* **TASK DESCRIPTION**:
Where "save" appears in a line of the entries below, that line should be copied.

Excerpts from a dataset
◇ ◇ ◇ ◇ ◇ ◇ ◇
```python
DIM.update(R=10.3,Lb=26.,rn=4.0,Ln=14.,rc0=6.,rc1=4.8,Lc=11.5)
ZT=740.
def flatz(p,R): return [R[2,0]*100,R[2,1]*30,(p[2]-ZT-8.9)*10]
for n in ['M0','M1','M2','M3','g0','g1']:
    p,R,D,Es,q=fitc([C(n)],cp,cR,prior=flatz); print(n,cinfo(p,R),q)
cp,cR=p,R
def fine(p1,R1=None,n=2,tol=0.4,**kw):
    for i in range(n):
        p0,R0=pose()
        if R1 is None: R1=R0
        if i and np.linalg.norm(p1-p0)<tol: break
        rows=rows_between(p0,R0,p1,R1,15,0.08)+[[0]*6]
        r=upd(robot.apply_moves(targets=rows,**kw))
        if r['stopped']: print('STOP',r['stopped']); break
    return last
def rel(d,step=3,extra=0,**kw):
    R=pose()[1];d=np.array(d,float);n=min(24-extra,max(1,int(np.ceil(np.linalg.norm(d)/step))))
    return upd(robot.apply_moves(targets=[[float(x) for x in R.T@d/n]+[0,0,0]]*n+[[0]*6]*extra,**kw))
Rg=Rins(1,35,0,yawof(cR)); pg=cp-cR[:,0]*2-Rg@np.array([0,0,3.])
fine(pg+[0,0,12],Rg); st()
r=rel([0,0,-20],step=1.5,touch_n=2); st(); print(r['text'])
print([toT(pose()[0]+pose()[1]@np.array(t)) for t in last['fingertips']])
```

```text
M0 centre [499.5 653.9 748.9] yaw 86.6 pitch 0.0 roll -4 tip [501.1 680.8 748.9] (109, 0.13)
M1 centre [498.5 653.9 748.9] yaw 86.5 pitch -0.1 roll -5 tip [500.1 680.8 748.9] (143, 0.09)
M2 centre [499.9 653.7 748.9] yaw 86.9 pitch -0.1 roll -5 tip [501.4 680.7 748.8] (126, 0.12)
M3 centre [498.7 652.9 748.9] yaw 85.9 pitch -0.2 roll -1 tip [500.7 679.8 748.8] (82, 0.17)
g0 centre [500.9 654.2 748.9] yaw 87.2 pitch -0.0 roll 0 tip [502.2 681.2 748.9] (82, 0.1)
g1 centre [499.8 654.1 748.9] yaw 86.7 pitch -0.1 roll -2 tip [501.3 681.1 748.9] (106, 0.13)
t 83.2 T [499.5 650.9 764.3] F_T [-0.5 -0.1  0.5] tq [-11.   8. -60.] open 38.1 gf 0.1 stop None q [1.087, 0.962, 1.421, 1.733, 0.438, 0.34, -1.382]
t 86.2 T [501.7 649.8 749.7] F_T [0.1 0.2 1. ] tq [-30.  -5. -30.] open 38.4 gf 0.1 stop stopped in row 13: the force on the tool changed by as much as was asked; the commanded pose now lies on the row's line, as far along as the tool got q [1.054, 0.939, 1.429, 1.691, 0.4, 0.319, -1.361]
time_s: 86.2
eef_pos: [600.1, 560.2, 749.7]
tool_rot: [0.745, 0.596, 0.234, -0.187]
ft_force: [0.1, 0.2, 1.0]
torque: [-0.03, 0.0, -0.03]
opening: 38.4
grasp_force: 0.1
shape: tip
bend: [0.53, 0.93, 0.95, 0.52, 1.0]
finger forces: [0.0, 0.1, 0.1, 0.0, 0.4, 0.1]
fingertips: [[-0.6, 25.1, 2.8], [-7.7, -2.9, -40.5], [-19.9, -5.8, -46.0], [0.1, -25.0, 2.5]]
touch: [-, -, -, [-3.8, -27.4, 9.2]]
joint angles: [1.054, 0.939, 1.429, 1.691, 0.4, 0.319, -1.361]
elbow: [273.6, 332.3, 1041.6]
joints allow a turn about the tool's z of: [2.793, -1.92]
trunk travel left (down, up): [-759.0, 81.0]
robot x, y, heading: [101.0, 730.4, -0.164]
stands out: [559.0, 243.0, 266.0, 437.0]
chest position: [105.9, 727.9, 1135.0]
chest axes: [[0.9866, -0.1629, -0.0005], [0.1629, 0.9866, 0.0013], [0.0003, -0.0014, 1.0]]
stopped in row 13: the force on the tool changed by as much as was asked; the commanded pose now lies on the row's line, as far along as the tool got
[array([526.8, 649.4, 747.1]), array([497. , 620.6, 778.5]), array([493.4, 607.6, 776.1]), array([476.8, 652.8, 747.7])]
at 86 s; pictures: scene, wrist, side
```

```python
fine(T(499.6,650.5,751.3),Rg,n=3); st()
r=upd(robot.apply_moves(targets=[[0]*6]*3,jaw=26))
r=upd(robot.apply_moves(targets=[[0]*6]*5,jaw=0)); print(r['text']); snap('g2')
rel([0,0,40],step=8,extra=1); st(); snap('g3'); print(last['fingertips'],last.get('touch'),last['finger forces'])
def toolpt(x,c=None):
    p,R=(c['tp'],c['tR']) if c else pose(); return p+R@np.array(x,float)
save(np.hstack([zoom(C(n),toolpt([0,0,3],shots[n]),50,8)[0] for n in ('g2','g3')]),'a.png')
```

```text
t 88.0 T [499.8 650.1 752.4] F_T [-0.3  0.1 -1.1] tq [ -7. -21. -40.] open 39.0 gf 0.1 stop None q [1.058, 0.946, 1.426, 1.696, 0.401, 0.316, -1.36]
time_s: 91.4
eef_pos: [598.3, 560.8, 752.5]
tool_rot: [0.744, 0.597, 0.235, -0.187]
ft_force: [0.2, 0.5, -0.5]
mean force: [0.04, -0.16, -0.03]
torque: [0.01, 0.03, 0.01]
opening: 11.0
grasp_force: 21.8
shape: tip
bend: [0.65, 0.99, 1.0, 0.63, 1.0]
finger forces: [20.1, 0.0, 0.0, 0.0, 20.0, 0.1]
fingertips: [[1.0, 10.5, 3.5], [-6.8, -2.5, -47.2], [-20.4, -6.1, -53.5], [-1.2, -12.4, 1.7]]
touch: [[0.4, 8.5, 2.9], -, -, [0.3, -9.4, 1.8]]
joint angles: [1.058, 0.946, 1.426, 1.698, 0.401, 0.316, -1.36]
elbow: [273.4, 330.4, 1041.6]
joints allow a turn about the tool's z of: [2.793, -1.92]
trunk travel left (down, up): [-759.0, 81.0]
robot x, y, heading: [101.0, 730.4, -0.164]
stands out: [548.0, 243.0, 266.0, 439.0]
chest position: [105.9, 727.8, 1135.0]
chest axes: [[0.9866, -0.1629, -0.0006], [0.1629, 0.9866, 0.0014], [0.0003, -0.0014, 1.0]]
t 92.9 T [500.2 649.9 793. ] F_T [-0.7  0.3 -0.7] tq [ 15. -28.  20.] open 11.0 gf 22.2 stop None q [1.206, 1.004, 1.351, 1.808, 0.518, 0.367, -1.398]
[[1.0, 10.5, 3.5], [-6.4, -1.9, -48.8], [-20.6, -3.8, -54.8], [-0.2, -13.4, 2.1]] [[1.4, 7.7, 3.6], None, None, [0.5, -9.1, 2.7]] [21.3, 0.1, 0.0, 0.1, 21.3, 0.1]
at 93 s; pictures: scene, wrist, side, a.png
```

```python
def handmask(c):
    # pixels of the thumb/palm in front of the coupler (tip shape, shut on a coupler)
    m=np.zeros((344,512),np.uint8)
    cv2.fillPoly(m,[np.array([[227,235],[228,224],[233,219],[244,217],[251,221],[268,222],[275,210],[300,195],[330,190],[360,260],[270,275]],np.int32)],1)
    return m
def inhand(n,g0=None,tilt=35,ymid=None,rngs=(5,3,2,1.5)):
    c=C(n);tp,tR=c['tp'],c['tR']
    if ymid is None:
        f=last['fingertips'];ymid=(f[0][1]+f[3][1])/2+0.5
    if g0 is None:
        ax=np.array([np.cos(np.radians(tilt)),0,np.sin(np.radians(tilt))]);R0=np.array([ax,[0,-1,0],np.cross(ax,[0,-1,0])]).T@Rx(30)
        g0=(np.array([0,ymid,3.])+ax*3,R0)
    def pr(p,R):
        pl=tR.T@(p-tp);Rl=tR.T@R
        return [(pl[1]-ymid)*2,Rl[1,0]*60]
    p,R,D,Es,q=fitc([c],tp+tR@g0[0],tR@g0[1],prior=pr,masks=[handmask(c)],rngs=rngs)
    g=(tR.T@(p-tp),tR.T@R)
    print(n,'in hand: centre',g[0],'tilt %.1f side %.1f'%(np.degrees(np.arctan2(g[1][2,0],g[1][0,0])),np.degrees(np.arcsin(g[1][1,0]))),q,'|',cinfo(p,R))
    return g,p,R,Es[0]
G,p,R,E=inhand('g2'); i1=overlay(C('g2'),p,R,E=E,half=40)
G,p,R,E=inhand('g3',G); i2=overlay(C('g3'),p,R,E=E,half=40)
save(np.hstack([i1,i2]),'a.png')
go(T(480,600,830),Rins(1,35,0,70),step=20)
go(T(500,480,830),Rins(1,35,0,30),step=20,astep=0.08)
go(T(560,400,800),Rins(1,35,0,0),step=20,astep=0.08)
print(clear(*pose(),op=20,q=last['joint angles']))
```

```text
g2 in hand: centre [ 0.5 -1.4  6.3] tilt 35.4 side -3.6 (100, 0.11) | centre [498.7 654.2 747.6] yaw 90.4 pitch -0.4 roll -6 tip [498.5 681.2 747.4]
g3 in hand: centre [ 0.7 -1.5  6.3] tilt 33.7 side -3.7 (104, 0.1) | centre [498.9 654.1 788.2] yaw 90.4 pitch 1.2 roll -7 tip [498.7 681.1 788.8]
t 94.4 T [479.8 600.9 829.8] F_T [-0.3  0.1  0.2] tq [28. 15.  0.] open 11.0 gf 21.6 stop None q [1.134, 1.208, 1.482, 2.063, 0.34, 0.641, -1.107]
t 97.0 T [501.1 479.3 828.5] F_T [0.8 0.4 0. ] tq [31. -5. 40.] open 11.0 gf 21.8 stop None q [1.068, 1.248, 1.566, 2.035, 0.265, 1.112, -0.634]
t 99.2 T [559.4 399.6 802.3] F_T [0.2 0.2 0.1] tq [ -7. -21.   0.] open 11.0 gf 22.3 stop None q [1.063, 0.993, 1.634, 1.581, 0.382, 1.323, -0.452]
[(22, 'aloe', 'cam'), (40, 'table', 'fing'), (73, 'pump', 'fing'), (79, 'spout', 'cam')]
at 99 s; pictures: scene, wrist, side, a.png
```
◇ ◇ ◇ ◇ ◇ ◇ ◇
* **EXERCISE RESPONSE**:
save(np.hstack([zoom(C(n),toolpt([0,0,3],shots[n]),50,8)[0] for n in ('g2','g3')]),'a.png')
save(np.hstack([i1,i2]),'a.png')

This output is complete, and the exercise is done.